On a tout utilisé, tous les systèmes possibles et imaginables. Des fois, même un bout de ficelle avec une caméra à la main et puis de l’autre côté certains plans... Il y a, par exemple, deux ou trois plans dans le film qui sont des plans d’à peu près trente secondes qui ont mis dix-huit mois à se faire en effets spéciaux.

D’où le budget incroyable pour ce film le plus cher de l’histoire du cinéma français.

Ce qui m’intéresse c’est que le prix du billet est exactement le même. C’est-à-dire que si vous allez voir un petit film en noir et blanc qui se passe dans une cuisine vous paierez le même prix [rires]. Ma responsabilité n’est pas celle-là. Ma responsabilité est de pouvoir suivre l’histoire, que les personnages soient respectés, que l’émotion des personnages à travers les deux heures de film ait une certaine continuité, que le jeu soit toujours bon, que les gags soient bons, que ce soit beau… C’est ça ma responsabilité.

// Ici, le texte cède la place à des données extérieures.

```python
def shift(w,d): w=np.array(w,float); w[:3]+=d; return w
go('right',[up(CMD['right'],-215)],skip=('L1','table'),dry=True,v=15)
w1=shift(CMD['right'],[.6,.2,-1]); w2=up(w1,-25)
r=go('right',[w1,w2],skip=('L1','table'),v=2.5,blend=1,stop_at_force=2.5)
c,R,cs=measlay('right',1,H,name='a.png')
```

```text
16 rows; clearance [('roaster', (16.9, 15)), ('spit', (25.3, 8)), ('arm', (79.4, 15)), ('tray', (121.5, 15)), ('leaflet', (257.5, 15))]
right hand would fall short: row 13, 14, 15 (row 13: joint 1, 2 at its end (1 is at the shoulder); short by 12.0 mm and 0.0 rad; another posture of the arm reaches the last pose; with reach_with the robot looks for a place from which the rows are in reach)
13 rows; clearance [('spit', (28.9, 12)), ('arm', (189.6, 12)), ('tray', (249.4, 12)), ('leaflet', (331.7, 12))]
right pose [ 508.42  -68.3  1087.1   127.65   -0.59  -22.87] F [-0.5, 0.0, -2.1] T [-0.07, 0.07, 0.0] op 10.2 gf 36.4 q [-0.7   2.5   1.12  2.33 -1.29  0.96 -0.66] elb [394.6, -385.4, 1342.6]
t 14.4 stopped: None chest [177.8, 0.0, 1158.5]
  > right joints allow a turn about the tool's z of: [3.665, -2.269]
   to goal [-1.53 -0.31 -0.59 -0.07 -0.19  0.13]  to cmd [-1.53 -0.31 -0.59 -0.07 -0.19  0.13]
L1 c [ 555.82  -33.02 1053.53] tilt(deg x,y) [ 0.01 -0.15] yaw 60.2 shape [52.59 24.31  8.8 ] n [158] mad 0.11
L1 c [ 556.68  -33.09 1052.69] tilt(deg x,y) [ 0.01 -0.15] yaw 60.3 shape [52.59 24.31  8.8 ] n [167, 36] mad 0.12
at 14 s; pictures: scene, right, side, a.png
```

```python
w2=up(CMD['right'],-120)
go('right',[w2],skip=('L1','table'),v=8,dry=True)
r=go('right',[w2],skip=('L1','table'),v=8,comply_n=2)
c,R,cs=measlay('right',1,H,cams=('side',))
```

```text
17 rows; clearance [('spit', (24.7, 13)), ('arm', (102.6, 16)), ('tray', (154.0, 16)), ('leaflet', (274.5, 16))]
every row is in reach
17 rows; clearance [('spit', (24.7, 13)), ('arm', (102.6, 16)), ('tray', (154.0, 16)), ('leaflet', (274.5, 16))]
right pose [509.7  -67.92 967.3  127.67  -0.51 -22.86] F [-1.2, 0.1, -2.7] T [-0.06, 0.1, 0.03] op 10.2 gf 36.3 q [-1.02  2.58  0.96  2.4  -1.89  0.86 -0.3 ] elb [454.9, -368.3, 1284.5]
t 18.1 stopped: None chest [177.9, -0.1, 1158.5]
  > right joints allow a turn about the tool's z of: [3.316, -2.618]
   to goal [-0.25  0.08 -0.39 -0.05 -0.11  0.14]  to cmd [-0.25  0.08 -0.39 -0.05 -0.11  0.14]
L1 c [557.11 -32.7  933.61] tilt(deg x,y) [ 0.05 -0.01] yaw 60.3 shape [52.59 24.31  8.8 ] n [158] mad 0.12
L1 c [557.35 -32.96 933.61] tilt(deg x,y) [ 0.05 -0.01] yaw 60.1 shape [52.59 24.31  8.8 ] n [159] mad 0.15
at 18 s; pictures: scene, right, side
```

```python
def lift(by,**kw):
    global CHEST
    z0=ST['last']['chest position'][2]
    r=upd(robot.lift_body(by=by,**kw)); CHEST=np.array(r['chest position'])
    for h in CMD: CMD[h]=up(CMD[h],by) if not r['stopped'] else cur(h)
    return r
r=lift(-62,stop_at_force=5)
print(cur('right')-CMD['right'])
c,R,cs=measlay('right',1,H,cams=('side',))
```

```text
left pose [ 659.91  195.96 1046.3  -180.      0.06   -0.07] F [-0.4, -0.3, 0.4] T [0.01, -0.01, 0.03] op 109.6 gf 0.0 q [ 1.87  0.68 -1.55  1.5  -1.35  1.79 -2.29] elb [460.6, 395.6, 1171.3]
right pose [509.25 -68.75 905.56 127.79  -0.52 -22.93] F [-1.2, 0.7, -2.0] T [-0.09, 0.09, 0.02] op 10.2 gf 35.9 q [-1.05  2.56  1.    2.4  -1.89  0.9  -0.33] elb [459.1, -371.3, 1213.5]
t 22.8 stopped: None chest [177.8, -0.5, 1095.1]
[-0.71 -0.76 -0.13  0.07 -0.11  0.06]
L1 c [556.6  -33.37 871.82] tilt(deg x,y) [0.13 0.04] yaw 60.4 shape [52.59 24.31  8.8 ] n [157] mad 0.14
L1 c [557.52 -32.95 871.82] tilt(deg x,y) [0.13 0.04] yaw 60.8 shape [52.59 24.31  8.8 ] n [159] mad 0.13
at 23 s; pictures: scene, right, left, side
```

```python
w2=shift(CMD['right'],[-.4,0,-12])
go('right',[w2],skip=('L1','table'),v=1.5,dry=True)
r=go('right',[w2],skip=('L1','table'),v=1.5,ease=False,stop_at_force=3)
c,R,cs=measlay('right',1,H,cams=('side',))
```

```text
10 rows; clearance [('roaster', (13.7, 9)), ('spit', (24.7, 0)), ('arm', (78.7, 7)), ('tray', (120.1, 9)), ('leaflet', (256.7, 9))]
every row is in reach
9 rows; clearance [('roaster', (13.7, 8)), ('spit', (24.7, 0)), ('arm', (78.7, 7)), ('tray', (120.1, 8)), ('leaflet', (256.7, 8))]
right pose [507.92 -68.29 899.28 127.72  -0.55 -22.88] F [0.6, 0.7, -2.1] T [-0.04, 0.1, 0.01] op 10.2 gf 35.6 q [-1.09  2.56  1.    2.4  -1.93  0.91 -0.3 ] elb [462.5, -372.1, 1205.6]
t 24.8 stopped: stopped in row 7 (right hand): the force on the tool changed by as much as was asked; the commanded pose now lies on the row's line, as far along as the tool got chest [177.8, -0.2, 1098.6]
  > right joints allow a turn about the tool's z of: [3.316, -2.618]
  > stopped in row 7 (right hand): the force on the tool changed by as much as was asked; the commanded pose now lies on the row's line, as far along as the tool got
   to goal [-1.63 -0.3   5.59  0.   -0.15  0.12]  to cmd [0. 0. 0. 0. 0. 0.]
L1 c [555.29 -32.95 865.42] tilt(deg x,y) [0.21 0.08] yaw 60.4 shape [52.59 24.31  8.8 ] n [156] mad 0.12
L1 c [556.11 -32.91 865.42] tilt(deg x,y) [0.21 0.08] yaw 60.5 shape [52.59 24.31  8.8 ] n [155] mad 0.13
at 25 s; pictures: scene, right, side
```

Si je dois à un moment donné avoir peur, c’est que j’ai peur de rater ça. C’est ça qui m’importe. Aujourd’hui je suis fou amoureux de mon film. J’ai vraiment mis tout ce que je savais faire. Voilà, après, j’espère que cela plaira aux gens. Mais, quelque part, ce n’est presque pas mon problème. En tout cas, ce film-là je l’aime. Je n’ai pas de poids supplémentaire sur ça.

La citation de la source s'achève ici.